My feeling is that people would have become more at one with the winter season. The mind would harmonise with the cold, dark sorrounds and at the same time the dependence on and interdependance with the community would have been keenly felt and celebrated. The sense of the other world becoming close and the ancestors drawing in would dominate as the seasons turned.

It seems to me that the magical and mystical element to Halloween was almost certainly stimulated by the easy availability of the psilocybin containing mushroom psilocybe semilanceata coloquilly known as the liberty cap in farmers fields around this time of year. While most people in Ireland today are relatively unaware of its easy availability and its use would still be frowned upon and illegal, it seems obvious to me that a rural peasantry, frequently pushed to the verge of starvation would have had knowledge of every type of mushroom and its effects and this would surely have included the liberty cap, which grows relatively abundently in the open fields where animals graze.

Halloween today

While many cultures have a similar festival on the precipice of winter, for example, the Mexican day of the dead, most of the traditions we associate with halloween are Irish customs which travelled with Irish emigrants to America, mostly in the late 19th century in the years following the great famine.
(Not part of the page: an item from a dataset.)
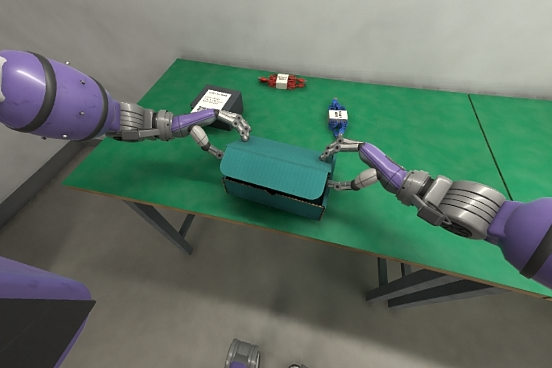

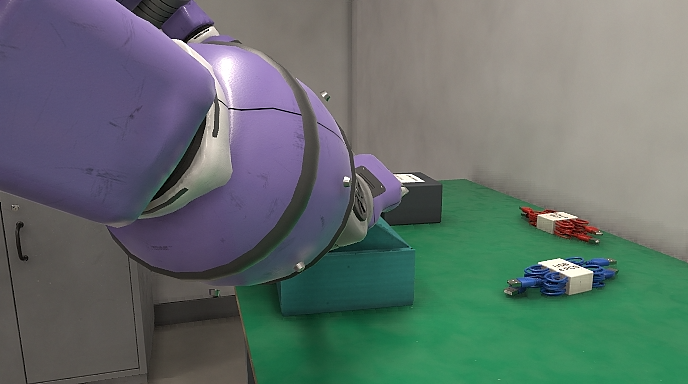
These include “trick or treating”, bobbing for apples and indeed carving pumpkins, although in Ireland it was turnips that were carved in to candle holders. The ancient Gaelic festival of Samhain would also have included communal bonfires and the wearing of costumes. Of course there was also the church involvement as they created ” all saints day” and ” all souls day” on November 1 and 2 respectively, in an effort to appropriate and influence the festivities.

So as you celebrate Halloween this year, remember that it is an ancient marking point towards the winter, a time of potential hardship and community interdependance but also marking a time of community abundance at harvest time. It is a time also perhaps to be humble about the otherworld and stay open to life’s mysteries and wonder. May you have an abundant and joyous celebration !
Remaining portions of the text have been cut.